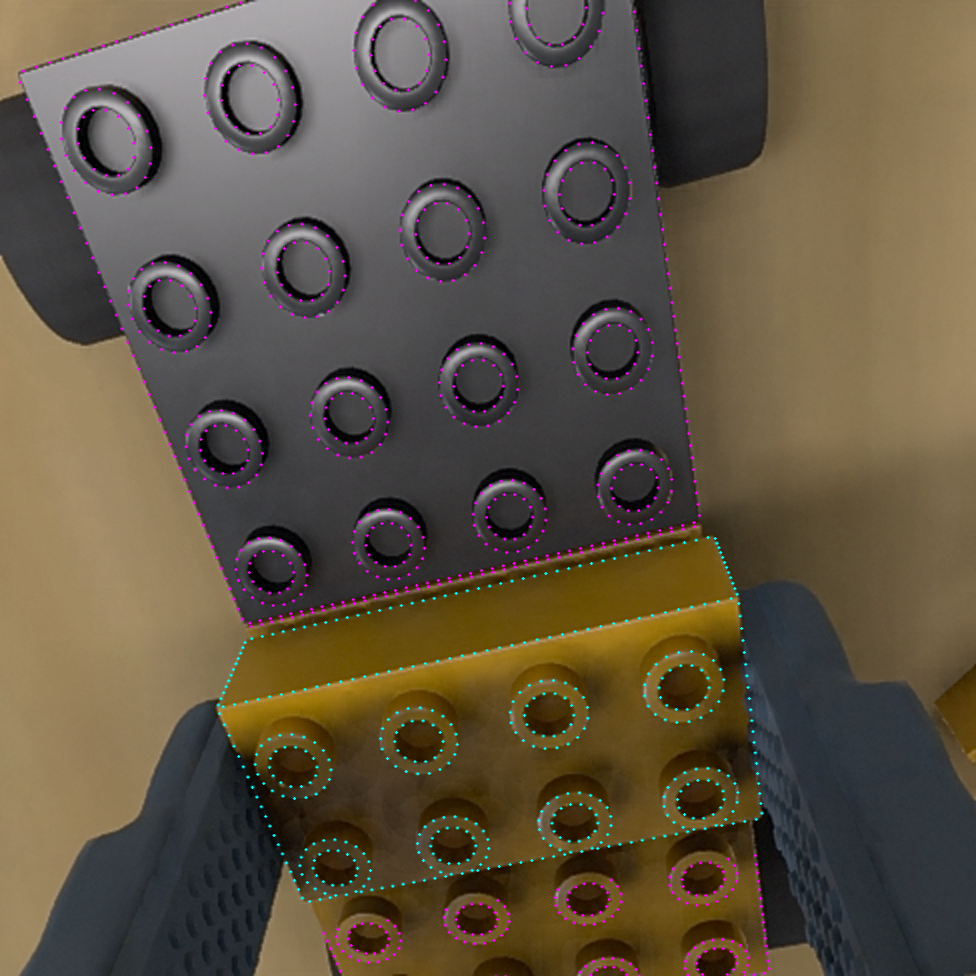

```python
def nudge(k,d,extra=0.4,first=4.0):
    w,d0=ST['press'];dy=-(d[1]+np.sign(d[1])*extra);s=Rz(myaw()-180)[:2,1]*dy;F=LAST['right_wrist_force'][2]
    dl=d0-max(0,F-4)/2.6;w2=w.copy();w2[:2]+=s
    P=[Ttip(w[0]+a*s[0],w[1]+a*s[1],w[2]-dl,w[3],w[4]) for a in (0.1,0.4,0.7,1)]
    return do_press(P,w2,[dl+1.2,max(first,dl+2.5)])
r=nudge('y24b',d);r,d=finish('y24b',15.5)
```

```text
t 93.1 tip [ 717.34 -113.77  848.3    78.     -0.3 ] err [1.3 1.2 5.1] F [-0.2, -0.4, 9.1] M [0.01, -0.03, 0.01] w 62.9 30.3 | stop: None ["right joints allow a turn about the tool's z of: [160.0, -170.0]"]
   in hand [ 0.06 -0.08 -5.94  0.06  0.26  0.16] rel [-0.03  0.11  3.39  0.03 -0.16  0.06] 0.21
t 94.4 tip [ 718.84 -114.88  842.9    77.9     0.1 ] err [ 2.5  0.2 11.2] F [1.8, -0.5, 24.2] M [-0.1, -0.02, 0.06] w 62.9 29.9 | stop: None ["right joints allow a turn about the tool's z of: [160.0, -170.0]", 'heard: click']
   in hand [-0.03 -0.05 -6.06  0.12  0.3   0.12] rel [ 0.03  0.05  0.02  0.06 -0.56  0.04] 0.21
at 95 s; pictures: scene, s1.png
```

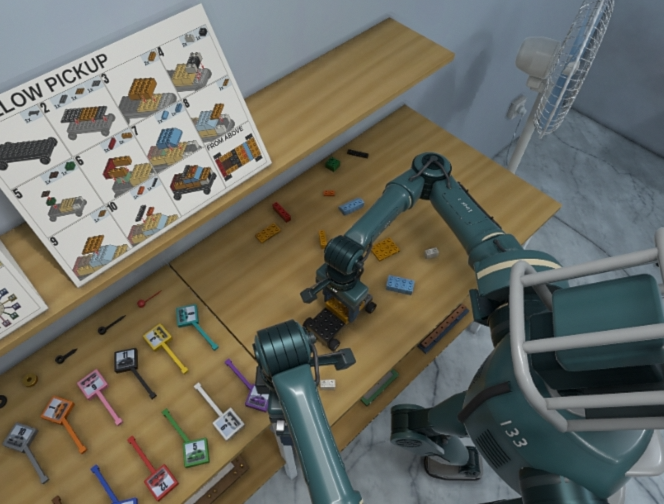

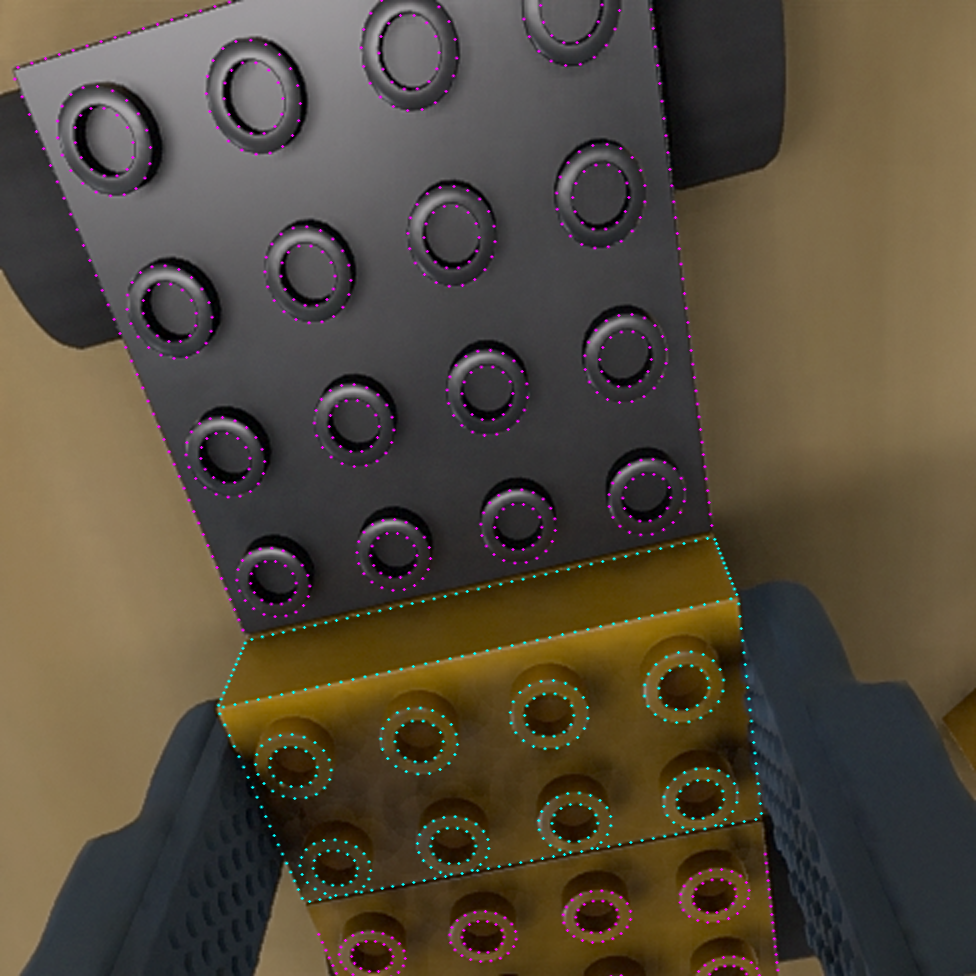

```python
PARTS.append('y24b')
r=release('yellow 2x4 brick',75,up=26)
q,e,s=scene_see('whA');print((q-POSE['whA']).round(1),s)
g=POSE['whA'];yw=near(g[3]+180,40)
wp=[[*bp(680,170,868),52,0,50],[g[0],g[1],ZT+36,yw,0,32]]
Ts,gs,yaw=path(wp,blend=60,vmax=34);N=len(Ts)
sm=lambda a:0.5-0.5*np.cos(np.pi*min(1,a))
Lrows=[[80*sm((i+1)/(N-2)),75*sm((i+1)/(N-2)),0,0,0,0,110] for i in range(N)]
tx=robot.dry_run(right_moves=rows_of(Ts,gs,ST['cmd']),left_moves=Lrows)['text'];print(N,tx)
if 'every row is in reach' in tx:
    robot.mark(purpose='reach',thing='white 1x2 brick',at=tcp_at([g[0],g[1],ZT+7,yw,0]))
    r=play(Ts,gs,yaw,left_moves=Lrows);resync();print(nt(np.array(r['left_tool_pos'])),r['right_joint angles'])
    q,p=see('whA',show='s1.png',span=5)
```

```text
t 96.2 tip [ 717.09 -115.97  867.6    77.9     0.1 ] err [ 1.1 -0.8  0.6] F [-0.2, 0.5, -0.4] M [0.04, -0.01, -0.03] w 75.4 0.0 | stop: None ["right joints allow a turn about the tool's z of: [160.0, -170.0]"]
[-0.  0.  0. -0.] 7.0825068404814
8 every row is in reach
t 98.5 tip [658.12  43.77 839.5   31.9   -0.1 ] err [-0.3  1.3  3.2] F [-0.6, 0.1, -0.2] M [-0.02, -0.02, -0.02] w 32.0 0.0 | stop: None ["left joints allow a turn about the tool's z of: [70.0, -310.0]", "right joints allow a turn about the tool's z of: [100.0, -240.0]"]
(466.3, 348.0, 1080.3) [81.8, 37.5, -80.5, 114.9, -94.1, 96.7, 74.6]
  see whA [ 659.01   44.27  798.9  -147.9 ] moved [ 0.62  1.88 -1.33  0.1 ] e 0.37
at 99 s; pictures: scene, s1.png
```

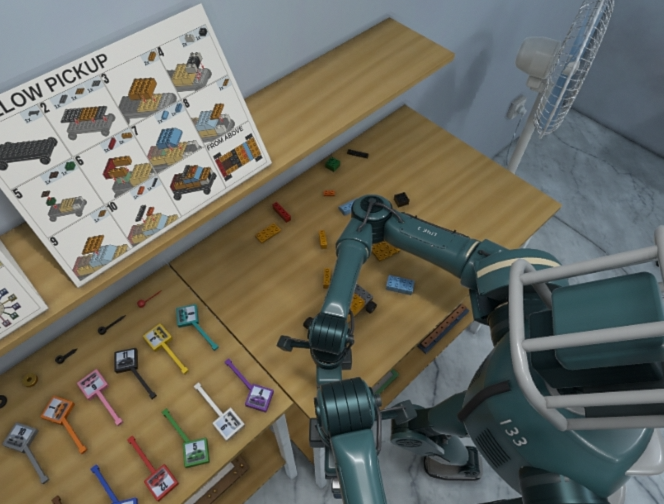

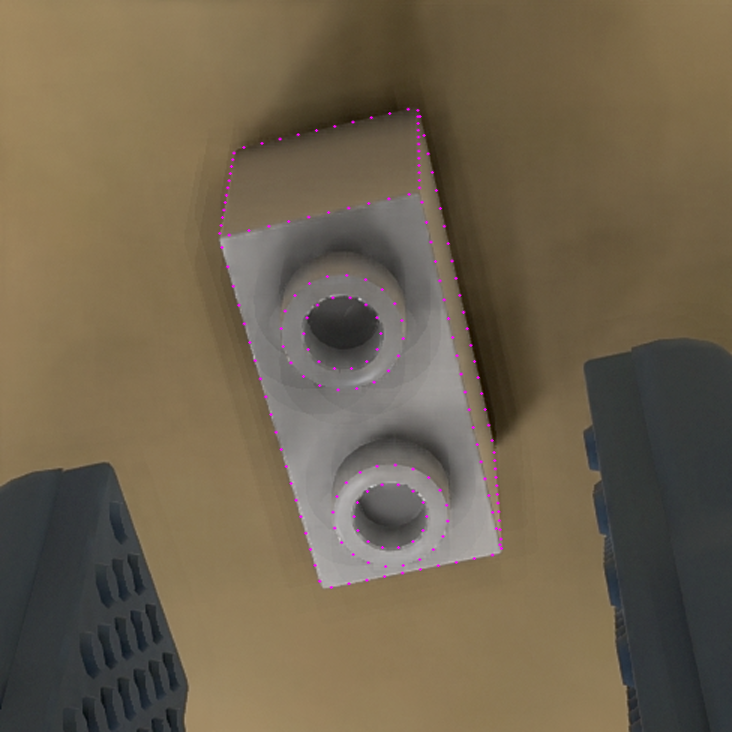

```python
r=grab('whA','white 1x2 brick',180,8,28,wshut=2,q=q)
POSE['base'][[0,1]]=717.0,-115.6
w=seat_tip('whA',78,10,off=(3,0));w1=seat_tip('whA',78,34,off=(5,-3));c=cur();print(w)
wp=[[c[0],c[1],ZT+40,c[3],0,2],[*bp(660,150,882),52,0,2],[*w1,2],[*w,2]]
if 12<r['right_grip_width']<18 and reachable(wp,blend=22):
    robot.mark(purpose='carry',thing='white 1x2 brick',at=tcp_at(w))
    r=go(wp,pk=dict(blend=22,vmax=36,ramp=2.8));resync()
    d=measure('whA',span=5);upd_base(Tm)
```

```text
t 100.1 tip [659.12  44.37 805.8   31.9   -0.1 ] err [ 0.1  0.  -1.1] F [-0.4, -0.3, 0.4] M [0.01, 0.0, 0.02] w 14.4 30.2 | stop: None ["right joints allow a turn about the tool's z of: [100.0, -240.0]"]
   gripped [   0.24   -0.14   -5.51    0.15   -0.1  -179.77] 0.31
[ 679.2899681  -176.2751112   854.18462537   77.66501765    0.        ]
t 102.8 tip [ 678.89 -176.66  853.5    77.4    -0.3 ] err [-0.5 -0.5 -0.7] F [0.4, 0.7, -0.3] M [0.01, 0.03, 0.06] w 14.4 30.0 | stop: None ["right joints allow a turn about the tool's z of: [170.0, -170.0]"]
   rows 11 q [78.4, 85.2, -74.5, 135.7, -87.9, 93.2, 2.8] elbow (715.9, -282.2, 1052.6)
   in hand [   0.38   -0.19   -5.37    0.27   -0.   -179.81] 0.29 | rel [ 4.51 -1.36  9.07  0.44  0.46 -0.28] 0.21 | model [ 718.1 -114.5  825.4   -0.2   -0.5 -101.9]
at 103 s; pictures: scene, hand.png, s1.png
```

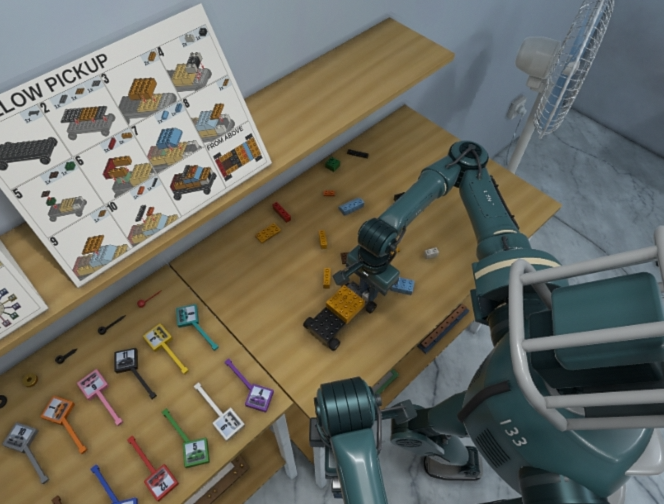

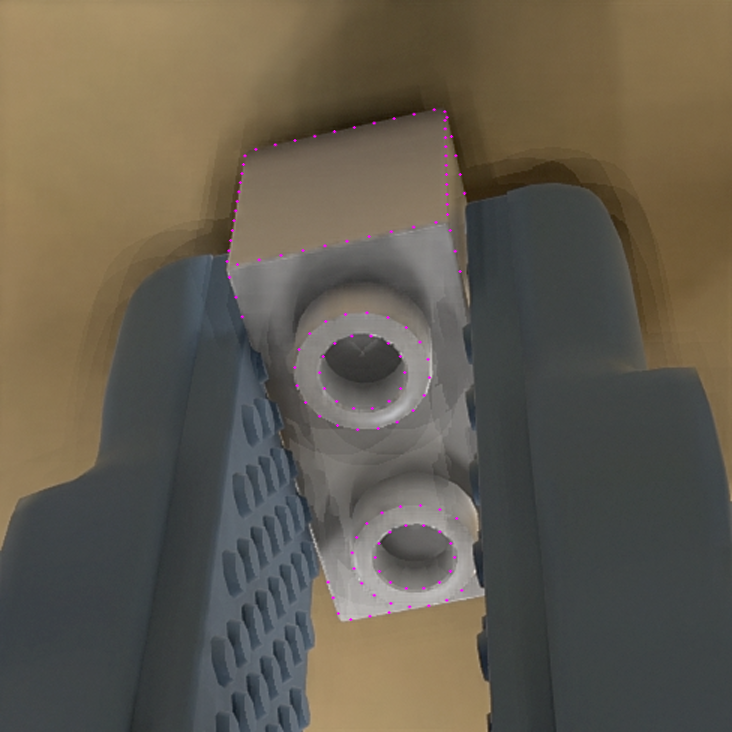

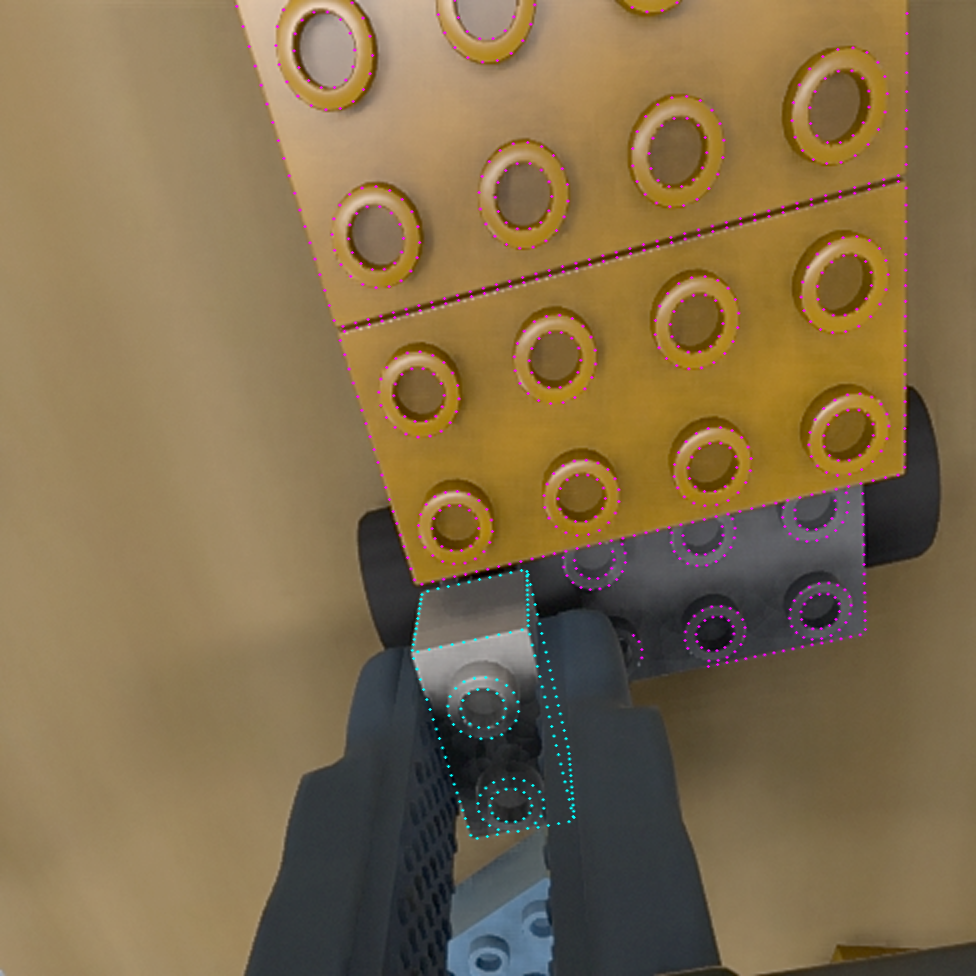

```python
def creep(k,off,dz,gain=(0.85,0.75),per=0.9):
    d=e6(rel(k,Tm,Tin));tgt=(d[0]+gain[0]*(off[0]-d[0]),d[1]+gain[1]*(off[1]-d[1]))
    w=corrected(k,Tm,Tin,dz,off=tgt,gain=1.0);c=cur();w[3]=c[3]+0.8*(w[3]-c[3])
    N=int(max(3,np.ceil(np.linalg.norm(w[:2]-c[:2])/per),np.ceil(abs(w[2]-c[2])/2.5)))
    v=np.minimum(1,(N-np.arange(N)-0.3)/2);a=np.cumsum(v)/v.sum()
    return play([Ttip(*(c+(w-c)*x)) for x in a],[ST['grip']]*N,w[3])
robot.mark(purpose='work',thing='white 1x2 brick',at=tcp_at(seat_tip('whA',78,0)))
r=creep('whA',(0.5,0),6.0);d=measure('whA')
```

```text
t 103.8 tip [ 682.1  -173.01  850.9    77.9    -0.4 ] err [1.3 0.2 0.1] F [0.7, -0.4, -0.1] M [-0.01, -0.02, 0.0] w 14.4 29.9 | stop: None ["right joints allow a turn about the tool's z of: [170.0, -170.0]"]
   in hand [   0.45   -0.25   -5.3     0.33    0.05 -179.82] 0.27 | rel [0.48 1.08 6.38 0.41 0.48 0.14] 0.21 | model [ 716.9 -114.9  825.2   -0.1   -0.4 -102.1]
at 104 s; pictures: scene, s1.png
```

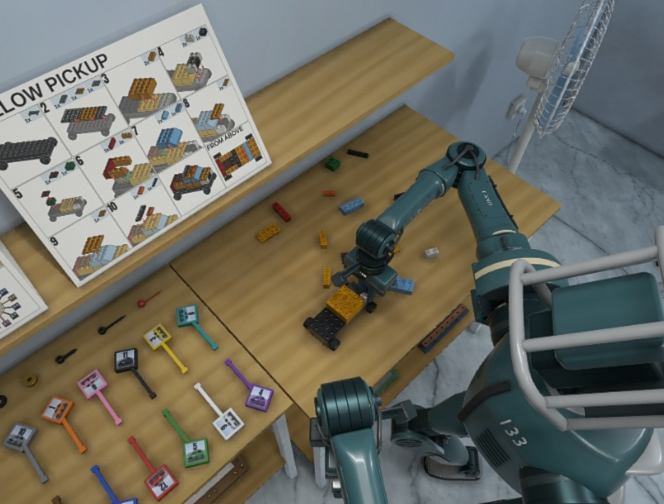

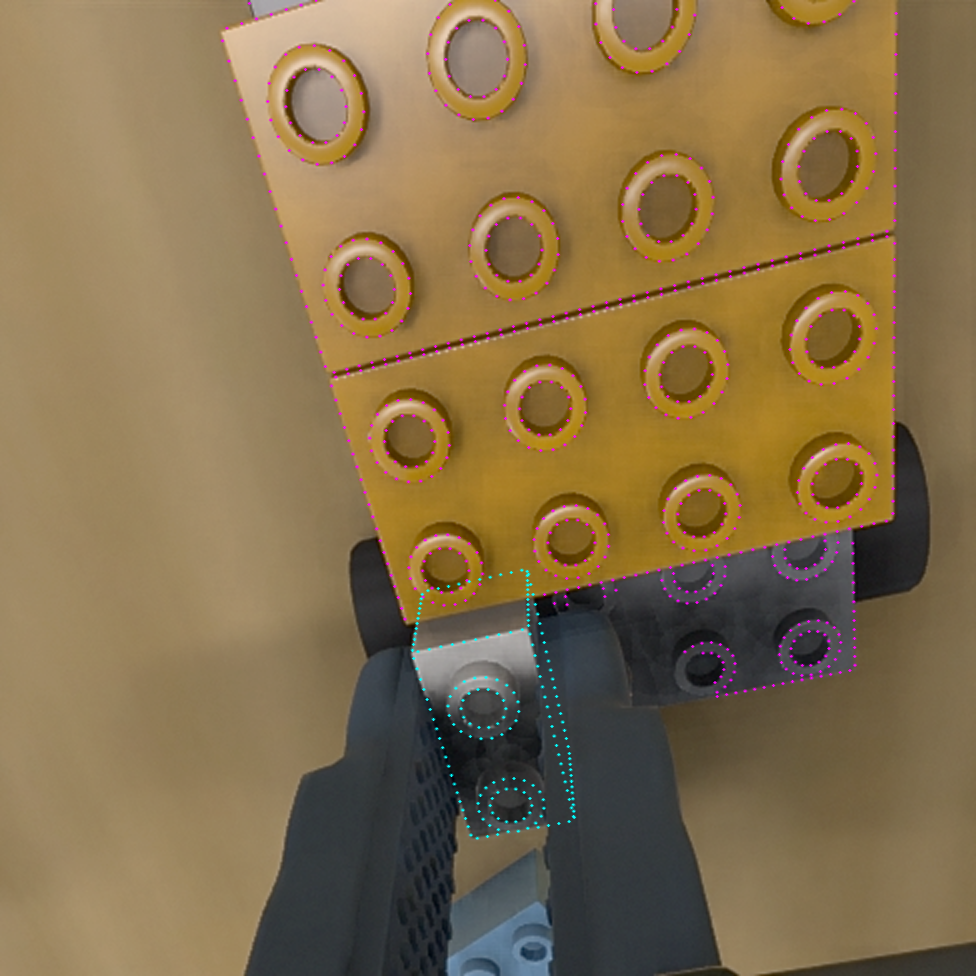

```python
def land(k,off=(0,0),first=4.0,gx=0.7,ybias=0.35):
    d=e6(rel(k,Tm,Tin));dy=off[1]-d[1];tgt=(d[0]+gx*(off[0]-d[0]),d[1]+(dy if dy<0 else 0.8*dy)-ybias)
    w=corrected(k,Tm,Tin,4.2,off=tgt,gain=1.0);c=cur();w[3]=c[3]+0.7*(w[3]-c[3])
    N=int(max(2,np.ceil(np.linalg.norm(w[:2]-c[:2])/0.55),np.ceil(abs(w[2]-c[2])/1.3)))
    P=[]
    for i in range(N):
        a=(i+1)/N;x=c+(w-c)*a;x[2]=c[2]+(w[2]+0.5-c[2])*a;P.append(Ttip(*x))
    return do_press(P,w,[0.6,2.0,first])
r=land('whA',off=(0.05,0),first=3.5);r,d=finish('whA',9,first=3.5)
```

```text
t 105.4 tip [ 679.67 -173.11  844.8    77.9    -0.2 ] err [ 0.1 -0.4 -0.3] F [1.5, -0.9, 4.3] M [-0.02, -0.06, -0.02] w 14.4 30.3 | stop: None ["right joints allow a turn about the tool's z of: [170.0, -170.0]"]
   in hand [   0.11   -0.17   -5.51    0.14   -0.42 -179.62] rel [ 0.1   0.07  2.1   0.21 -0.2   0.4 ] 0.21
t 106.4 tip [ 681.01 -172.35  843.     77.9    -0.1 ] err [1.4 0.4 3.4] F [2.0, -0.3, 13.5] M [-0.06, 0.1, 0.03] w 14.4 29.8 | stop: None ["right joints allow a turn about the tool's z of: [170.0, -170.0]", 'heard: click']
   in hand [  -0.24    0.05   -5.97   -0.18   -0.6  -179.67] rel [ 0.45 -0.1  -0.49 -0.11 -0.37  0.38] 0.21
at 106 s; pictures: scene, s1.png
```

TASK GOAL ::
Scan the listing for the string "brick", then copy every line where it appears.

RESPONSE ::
r=release('yellow 2x4 brick',75,up=26)
    robot.mark(purpose='reach',thing='white 1x2 brick',at=tcp_at([g[0],g[1],ZT+7,yw,0]))
r=grab('whA','white 1x2 brick',180,8,28,wshut=2,q=q)
    robot.mark(purpose='carry',thing='white 1x2 brick',at=tcp_at(w))
robot.mark(purpose='work',thing='white 1x2 brick',at=tcp_at(seat_tip('whA',78,0)))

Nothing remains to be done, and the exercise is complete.